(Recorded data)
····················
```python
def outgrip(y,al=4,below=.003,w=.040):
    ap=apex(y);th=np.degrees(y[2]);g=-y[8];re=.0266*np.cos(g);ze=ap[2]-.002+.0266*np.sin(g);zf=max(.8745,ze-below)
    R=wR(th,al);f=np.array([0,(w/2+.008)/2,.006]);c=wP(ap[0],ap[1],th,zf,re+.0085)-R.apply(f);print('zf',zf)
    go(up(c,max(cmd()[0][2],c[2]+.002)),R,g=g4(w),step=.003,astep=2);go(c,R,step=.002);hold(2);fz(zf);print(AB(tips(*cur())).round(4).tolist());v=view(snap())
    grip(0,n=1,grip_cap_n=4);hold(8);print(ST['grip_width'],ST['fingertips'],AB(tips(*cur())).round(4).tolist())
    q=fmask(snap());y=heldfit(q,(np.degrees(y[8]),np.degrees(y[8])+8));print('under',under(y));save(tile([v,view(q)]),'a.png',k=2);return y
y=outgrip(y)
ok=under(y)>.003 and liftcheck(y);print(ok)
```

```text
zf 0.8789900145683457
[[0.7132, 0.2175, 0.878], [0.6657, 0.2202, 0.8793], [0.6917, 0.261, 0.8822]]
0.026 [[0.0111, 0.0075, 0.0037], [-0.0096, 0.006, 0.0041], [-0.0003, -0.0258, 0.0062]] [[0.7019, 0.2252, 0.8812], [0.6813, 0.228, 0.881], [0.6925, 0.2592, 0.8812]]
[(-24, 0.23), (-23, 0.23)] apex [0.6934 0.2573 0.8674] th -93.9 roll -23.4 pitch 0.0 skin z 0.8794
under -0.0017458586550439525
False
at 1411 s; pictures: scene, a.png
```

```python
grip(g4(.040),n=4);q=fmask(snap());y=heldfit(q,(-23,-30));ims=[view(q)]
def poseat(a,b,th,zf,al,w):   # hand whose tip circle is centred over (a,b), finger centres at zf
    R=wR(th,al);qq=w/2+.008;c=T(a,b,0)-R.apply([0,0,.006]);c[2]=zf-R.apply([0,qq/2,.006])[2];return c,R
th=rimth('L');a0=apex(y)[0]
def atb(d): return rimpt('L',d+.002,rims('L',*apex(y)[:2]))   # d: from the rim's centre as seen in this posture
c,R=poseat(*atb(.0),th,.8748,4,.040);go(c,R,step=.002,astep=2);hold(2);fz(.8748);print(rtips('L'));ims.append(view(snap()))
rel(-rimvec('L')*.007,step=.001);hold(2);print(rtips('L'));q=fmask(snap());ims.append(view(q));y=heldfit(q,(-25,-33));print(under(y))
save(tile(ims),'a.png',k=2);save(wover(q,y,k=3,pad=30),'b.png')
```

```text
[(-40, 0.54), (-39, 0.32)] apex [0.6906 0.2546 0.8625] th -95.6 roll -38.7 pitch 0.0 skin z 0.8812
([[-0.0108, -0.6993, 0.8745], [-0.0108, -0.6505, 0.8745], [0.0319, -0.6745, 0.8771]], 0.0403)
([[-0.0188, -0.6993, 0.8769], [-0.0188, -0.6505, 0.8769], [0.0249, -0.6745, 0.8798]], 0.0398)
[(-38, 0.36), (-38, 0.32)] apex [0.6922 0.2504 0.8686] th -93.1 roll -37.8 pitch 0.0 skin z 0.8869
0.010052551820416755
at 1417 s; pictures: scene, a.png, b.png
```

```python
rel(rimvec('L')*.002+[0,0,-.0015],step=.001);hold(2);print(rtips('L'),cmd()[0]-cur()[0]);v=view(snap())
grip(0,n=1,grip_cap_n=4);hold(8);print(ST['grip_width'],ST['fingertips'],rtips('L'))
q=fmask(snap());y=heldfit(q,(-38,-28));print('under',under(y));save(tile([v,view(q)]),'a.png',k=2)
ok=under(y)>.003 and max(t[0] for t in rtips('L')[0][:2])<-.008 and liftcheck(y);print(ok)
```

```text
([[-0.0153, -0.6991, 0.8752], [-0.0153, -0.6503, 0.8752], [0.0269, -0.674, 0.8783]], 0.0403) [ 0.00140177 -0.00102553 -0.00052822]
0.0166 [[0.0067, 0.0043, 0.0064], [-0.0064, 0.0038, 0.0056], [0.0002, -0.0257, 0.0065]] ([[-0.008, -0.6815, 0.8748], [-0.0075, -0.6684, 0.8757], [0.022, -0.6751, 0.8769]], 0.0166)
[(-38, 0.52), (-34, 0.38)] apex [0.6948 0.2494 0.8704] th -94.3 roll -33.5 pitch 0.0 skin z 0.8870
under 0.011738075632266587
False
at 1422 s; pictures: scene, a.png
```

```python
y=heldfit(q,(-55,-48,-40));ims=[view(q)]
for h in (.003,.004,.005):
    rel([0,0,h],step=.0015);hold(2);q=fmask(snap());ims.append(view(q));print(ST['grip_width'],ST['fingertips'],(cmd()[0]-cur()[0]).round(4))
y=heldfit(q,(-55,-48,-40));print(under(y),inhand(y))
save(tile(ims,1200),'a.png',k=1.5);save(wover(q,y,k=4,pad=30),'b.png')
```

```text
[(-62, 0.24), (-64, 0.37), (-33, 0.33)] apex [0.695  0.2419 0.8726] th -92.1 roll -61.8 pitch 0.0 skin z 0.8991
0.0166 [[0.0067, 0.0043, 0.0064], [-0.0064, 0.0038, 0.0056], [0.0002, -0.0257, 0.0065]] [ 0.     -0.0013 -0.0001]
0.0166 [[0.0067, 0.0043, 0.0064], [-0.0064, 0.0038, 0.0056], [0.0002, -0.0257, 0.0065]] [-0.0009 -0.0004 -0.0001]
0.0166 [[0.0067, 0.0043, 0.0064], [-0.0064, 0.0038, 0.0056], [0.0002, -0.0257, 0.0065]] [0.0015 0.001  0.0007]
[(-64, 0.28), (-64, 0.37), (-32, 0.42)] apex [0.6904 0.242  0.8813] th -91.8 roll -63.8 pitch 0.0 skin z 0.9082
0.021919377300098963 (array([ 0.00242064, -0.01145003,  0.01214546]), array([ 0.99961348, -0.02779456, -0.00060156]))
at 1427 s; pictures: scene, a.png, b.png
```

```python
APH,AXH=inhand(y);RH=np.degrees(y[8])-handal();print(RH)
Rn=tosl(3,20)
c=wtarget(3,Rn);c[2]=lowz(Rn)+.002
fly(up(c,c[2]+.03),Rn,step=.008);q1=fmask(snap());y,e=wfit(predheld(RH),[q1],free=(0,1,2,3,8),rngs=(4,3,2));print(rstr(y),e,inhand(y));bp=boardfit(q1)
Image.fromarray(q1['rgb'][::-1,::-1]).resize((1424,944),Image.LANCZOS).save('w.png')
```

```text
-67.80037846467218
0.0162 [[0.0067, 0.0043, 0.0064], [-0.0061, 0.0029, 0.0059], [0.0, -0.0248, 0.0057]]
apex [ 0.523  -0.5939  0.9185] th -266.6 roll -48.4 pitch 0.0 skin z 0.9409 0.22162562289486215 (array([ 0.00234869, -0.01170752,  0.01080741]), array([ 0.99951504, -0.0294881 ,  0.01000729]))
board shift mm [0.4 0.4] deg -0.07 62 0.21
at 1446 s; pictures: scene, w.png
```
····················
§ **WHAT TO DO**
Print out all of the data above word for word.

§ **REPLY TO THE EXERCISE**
```python
def outgrip(y,al=4,below=.003,w=.040):
    ap=apex(y);th=np.degrees(y[2]);g=-y[8];re=.0266*np.cos(g);ze=ap[2]-.002+.0266*np.sin(g);zf=max(.8745,ze-below)
    R=wR(th,al);f=np.array([0,(w/2+.008)/2,.006]);c=wP(ap[0],ap[1],th,zf,re+.0085)-R.apply(f);print('zf',zf)
    go(up(c,max(cmd()[0][2],c[2]+.002)),R,g=g4(w),step=.003,astep=2);go(c,R,step=.002);hold(2);fz(zf);print(AB(tips(*cur())).round(4).tolist());v=view(snap())
    grip(0,n=1,grip_cap_n=4);hold(8);print(ST['grip_width'],ST['fingertips'],AB(tips(*cur())).round(4).tolist())
    q=fmask(snap());y=heldfit(q,(np.degrees(y[8]),np.degrees(y[8])+8));print('under',under(y));save(tile([v,view(q)]),'a.png',k=2);return y
y=outgrip(y)
ok=under(y)>.003 and liftcheck(y);print(ok)
```

```text
zf 0.8789900145683457
[[0.7132, 0.2175, 0.878], [0.6657, 0.2202, 0.8793], [0.6917, 0.261, 0.8822]]
0.026 [[0.0111, 0.0075, 0.0037], [-0.0096, 0.006, 0.0041], [-0.0003, -0.0258, 0.0062]] [[0.7019, 0.2252, 0.8812], [0.6813, 0.228, 0.881], [0.6925, 0.2592, 0.8812]]
[(-24, 0.23), (-23, 0.23)] apex [0.6934 0.2573 0.8674] th -93.9 roll -23.4 pitch 0.0 skin z 0.8794
under -0.0017458586550439525
False
at 1411 s; pictures: scene, a.png
```

```python
grip(g4(.040),n=4);q=fmask(snap());y=heldfit(q,(-23,-30));ims=[view(q)]
def poseat(a,b,th,zf,al,w):   # hand whose tip circle is centred over (a,b), finger centres at zf
    R=wR(th,al);qq=w/2+.008;c=T(a,b,0)-R.apply([0,0,.006]);c[2]=zf-R.apply([0,qq/2,.006])[2];return c,R
th=rimth('L');a0=apex(y)[0]
def atb(d): return rimpt('L',d+.002,rims('L',*apex(y)[:2]))   # d: from the rim's centre as seen in this posture
c,R=poseat(*atb(.0),th,.8748,4,.040);go(c,R,step=.002,astep=2);hold(2);fz(.8748);print(rtips('L'));ims.append(view(snap()))
rel(-rimvec('L')*.007,step=.001);hold(2);print(rtips('L'));q=fmask(snap());ims.append(view(q));y=heldfit(q,(-25,-33));print(under(y))
save(tile(ims),'a.png',k=2);save(wover(q,y,k=3,pad=30),'b.png')
```

```text
[(-40, 0.54), (-39, 0.32)] apex [0.6906 0.2546 0.8625] th -95.6 roll -38.7 pitch 0.0 skin z 0.8812
([[-0.0108, -0.6993, 0.8745], [-0.0108, -0.6505, 0.8745], [0.0319, -0.6745, 0.8771]], 0.0403)
([[-0.0188, -0.6993, 0.8769], [-0.0188, -0.6505, 0.8769], [0.0249, -0.6745, 0.8798]], 0.0398)
[(-38, 0.36), (-38, 0.32)] apex [0.6922 0.2504 0.8686] th -93.1 roll -37.8 pitch 0.0 skin z 0.8869
0.010052551820416755
at 1417 s; pictures: scene, a.png, b.png
```

```python
rel(rimvec('L')*.002+[0,0,-.0015],step=.001);hold(2);print(rtips('L'),cmd()[0]-cur()[0]);v=view(snap())
grip(0,n=1,grip_cap_n=4);hold(8);print(ST['grip_width'],ST['fingertips'],rtips('L'))
q=fmask(snap());y=heldfit(q,(-38,-28));print('under',under(y));save(tile([v,view(q)]),'a.png',k=2)
ok=under(y)>.003 and max(t[0] for t in rtips('L')[0][:2])<-.008 and liftcheck(y);print(ok)
```

```text
([[-0.0153, -0.6991, 0.8752], [-0.0153, -0.6503, 0.8752], [0.0269, -0.674, 0.8783]], 0.0403) [ 0.00140177 -0.00102553 -0.00052822]
0.0166 [[0.0067, 0.0043, 0.0064], [-0.0064, 0.0038, 0.0056], [0.0002, -0.0257, 0.0065]] ([[-0.008, -0.6815, 0.8748], [-0.0075, -0.6684, 0.8757], [0.022, -0.6751, 0.8769]], 0.0166)
[(-38, 0.52), (-34, 0.38)] apex [0.6948 0.2494 0.8704] th -94.3 roll -33.5 pitch 0.0 skin z 0.8870
under 0.011738075632266587
False
at 1422 s; pictures: scene, a.png
```

```python
y=heldfit(q,(-55,-48,-40));ims=[view(q)]
for h in (.003,.004,.005):
    rel([0,0,h],step=.0015);hold(2);q=fmask(snap());ims.append(view(q));print(ST['grip_width'],ST['fingertips'],(cmd()[0]-cur()[0]).round(4))
y=heldfit(q,(-55,-48,-40));print(under(y),inhand(y))
save(tile(ims,1200),'a.png',k=1.5);save(wover(q,y,k=4,pad=30),'b.png')
```

```text
[(-62, 0.24), (-64, 0.37), (-33, 0.33)] apex [0.695  0.2419 0.8726] th -92.1 roll -61.8 pitch 0.0 skin z 0.8991
0.0166 [[0.0067, 0.0043, 0.0064], [-0.0064, 0.0038, 0.0056], [0.0002, -0.0257, 0.0065]] [ 0.     -0.0013 -0.0001]
0.0166 [[0.0067, 0.0043, 0.0064], [-0.0064, 0.0038, 0.0056], [0.0002, -0.0257, 0.0065]] [-0.0009 -0.0004 -0.0001]
0.0166 [[0.0067, 0.0043, 0.0064], [-0.0064, 0.0038, 0.0056], [0.0002, -0.0257, 0.0065]] [0.0015 0.001  0.0007]
[(-64, 0.28), (-64, 0.37), (-32, 0.42)] apex [0.6904 0.242  0.8813] th -91.8 roll -63.8 pitch 0.0 skin z 0.9082
0.021919377300098963 (array([ 0.00242064, -0.01145003,  0.01214546]), array([ 0.99961348, -0.02779456, -0.00060156]))
at 1427 s; pictures: scene, a.png, b.png
```

```python
APH,AXH=inhand(y);RH=np.degrees(y[8])-handal();print(RH)
Rn=tosl(3,20)
c=wtarget(3,Rn);c[2]=lowz(Rn)+.002
fly(up(c,c[2]+.03),Rn,step=.008);q1=fmask(snap());y,e=wfit(predheld(RH),[q1],free=(0,1,2,3,8),rngs=(4,3,2));print(rstr(y),e,inhand(y));bp=boardfit(q1)
Image.fromarray(q1['rgb'][::-1,::-1]).resize((1424,944),Image.LANCZOS).save('w.png')
```

```text
-67.80037846467218
0.0162 [[0.0067, 0.0043, 0.0064], [-0.0061, 0.0029, 0.0059], [0.0, -0.0248, 0.0057]]
apex [ 0.523  -0.5939  0.9185] th -266.6 roll -48.4 pitch 0.0 skin z 0.9409 0.22162562289486215 (array([ 0.00234869, -0.01170752,  0.01080741]), array([ 0.99951504, -0.0294881 ,  0.01000729]))
board shift mm [0.4 0.4] deg -0.07 62 0.21
at 1446 s; pictures: scene, w.png
```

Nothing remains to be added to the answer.